Dykes's testimony is said to have been the key to landing Illinois, Texas A & M, Oklahoma and, last week, his own school on NCAA probation. Oklahoma State, which was found guilty of more than 40 rules violations, including providing cash payments in excess of $5,000 and a sports car to an unnamed player (reported to be Dykes), received the most severe punishment since SMU's football program was shut down by the NCAA in 1987: no television appearances for two years, and a reduction in scholarships and no bowl appearances for three years. Because of the sanctions, the NCAA will allow Cowboy players with three or fewer years of eligibility remaining—including junior running back Barry Sanders, the Heisman Trophy winner—to transfer to another school outside the Big Eight Conference and be eligible to play there immediately if they so wish. Sanders said last week he will stay at Oklahoma State.
With Oklahoma State and Oklahoma on probation in football and defending NCAA champion Kansas on probation in basketball, Big Eight schools could lose more than $4.5 million in shared television, bowl and playoff revenue in the next year. "It hurts bad," says Kansas athletic director Bob Frederick, who believes conference schools may have to trim their athletic programs.
Long after Dykes has gone to the pros, his name may continue to serve as a reminder to college athletic administrators of the increasingly large financial risks that come with cheating.
BRACE YOURSELF
The Philadelphia Flyers will soon begin test-marketing their own brand of cologne. It will be called Bully.
LAND FOR SALE
Rarely has the Reagan Administration been accused of being too protective of the environment, but a recent position paper put out by The Heritage Foundation, a conservative think tank in Washington, D.C., took the administration to task for failing to help private interests develop public lands.
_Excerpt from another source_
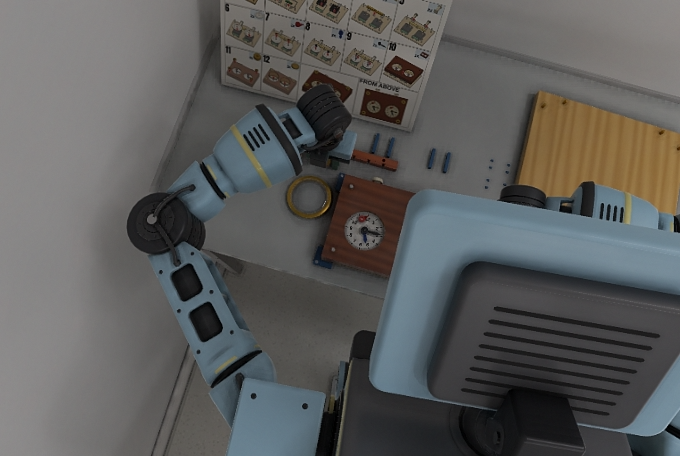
But in its waning days the administration has in fact been selling off publicly owned oil-shale tracts in the West to developers at a ridiculously low price—$2.50 an acre—and drawing up regulations that will encourage private coal mining on protected lands and hasten the opening of national forests to oil and gas drilling.
President-elect George Bush, who calls himself an environmentalist, has remained distressingly quiet about all this. If he truly plans to be a president who will distinguish himself by protecting public lands and national parks, he should not wait for Inauguration Day to start speaking out against this give away.